Each of the collection’s sections begins with an epigraph from the Koran
or an Arabic poet, and in “Najaf, 1820,” Turner alludes to the bloody
history of the region (a history in which he now plays a part),
envisioning the very earth as the repository for vast multitudes of spent
lives. Camel caravans transport the dead from Persia and beyond, their bodies dried and wrapped in carpets, their dying wishes to be buried near Ali where the first camel dragged Ali’s body across the desert tied to the fate of its exhaustion. Najaf is where the dead naturally go, where the gates of Paradise open before them in unbanded light, the blood washed clean of their bodies. It is November, the clouds made of gunpowder and rain, the earth pregnant with the dead; cemetery mounds stretching row by row with room enough yet for what the years will bring: the gravediggers need only dig,
shovel by shovel.
At the same, the less successful poems in the
collection are those in which there is no first-person speaker at the
center.
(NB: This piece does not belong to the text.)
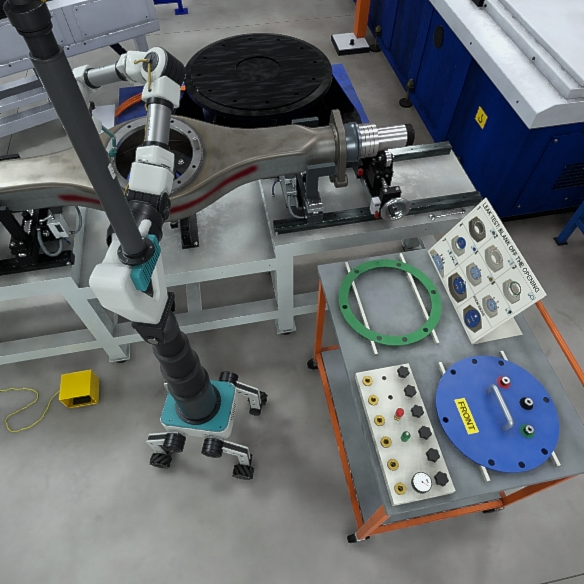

The instinct to decenter the subjective I, to sympathetically
enter into the experiences of others, is admirable, but the poems which do
this usually seem cursory and ill-suited to the minimalistic, perceptually
immediate approach that serves Turner better elsewhere. Poems
like “The Al Harishma Weapons Market” (about black-market arms
dealing) and “Two Stories Down” (about a civilian’s suicide), have
documentary interest, but they could just as well have been written by
anybody who had heard the same stories. For the most part, Turner’s poems derive little energy from any formal or linguistic invention and rely primarily on juxtapositions of aptly selected images and observations which lead his speaker(s) to make inward, often highly imaginative turns. Occasionally those turns become labored and labyrinthine, losing their way among thickets of stacked conditional phrases. From the title poem:
. . . here is where I complete the word you bring
Urgency and momentum help carry the poem through these grammatical
obstacles, but how does moaning a barrel’s esophagus (what does that
mean?) trigger a tongue’s explosives for anybody’s internal rifling?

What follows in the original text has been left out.